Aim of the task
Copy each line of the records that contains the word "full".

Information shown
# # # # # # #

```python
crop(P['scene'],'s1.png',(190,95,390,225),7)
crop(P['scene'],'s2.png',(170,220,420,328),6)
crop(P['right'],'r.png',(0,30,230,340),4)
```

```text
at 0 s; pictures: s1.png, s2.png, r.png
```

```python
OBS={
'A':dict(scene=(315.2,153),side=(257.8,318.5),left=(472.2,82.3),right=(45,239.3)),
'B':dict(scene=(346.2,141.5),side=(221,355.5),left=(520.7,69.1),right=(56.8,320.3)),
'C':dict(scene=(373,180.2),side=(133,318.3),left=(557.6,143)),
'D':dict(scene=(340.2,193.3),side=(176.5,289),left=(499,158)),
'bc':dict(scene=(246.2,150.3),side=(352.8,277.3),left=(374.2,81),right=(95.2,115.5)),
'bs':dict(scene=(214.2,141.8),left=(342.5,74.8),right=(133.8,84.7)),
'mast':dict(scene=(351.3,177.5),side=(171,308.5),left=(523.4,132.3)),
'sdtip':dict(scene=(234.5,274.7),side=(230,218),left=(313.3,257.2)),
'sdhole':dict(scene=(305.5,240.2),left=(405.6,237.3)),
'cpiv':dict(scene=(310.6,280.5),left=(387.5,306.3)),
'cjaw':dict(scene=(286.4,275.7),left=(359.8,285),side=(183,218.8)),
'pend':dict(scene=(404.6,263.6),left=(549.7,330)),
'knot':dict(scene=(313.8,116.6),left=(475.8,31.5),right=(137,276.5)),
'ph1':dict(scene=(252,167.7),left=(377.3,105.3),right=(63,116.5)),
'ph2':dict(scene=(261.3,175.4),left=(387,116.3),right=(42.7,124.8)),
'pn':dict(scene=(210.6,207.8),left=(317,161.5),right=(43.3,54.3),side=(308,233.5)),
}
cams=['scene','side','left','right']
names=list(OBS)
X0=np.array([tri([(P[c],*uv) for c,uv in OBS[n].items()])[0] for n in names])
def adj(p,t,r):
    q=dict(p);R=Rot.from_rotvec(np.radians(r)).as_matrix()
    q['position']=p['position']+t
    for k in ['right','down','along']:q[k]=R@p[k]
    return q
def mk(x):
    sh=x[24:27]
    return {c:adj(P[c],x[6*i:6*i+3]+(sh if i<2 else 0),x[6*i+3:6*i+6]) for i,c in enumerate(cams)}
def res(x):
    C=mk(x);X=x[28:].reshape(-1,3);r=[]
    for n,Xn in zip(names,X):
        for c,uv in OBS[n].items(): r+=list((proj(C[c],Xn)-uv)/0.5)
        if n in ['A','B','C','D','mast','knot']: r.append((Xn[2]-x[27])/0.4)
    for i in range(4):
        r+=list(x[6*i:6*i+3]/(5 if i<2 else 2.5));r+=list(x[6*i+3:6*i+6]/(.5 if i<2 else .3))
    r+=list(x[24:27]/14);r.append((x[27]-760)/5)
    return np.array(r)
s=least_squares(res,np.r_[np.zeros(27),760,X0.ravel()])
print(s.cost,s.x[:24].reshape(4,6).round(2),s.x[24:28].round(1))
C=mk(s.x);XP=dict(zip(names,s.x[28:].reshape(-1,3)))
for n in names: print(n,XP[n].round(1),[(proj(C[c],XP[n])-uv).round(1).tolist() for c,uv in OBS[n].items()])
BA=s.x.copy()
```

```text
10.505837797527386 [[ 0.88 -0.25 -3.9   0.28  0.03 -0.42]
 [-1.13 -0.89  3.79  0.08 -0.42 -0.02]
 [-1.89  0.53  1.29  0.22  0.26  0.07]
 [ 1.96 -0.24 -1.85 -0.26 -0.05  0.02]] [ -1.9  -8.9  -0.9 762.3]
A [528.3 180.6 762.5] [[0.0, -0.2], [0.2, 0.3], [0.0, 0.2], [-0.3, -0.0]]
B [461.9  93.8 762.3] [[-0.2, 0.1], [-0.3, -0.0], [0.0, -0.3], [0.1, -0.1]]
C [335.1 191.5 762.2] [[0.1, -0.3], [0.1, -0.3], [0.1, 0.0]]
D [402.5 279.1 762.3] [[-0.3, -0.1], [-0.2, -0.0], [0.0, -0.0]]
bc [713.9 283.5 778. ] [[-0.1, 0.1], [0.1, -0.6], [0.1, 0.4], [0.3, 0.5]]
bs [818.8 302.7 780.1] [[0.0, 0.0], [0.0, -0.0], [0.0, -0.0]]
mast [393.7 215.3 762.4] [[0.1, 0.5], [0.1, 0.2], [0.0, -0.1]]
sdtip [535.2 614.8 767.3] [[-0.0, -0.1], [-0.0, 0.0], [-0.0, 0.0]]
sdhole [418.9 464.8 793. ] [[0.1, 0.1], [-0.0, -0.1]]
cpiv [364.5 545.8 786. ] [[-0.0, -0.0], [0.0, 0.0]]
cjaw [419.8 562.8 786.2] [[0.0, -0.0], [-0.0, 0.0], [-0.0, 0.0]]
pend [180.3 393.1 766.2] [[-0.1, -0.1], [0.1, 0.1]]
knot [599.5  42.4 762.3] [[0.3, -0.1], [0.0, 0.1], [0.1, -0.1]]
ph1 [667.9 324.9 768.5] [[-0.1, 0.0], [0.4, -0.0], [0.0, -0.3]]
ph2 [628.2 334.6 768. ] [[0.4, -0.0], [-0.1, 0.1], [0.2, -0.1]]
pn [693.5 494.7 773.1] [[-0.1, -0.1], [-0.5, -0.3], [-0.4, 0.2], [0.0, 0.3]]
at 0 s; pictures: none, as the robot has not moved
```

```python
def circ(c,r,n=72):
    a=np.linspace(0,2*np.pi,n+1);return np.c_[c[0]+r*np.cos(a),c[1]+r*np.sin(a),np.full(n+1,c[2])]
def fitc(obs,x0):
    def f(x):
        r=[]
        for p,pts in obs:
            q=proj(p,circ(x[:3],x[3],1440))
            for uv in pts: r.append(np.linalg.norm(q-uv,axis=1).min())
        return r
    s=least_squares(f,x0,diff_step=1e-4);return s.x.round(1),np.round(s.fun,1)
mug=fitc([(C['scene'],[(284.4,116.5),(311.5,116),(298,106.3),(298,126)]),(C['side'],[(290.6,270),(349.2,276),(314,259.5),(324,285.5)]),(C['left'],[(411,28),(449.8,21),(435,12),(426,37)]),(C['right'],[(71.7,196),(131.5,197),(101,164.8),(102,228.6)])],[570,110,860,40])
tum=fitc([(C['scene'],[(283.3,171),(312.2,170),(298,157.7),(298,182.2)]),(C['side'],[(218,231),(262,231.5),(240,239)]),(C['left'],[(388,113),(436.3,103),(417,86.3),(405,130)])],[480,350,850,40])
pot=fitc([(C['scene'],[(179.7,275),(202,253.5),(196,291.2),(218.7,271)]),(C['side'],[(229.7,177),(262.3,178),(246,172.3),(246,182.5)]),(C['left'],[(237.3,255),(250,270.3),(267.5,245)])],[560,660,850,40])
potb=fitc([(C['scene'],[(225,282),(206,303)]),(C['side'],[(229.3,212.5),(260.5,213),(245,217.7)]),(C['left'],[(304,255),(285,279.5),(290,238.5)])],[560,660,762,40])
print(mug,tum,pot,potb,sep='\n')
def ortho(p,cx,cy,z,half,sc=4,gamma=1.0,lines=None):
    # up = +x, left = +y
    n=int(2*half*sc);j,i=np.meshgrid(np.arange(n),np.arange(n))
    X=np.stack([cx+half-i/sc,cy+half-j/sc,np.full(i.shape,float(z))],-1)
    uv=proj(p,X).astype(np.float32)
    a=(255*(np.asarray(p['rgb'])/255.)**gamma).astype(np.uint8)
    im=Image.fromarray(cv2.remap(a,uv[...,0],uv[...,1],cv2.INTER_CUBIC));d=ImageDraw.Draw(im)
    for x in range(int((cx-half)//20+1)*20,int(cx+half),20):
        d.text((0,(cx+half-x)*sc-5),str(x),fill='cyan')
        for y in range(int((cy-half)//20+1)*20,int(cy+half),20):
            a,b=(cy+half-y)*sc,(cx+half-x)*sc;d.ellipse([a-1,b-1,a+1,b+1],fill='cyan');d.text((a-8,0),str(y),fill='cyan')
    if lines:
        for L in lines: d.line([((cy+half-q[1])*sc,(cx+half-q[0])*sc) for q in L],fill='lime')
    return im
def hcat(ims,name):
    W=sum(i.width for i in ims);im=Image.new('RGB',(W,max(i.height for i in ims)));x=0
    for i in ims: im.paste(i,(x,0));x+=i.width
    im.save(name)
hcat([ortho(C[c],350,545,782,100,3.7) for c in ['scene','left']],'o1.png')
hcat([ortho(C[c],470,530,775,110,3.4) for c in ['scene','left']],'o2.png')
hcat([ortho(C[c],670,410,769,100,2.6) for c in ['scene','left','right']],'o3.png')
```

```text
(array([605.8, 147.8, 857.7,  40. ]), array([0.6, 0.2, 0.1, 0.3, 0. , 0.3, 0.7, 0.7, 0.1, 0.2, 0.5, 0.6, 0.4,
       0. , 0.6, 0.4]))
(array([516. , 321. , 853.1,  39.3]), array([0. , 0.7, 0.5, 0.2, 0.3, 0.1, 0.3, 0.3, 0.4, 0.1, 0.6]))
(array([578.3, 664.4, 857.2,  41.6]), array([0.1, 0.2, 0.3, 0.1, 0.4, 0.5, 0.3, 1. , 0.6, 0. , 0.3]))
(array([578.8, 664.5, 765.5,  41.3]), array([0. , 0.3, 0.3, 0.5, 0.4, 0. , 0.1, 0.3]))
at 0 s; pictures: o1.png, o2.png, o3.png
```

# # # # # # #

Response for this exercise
    a=np.linspace(0,2*np.pi,n+1);return np.c_[c[0]+r*np.cos(a),c[1]+r*np.sin(a),np.full(n+1,c[2])]
    X=np.stack([cx+half-i/sc,cy+half-j/sc,np.full(i.shape,float(z))],-1)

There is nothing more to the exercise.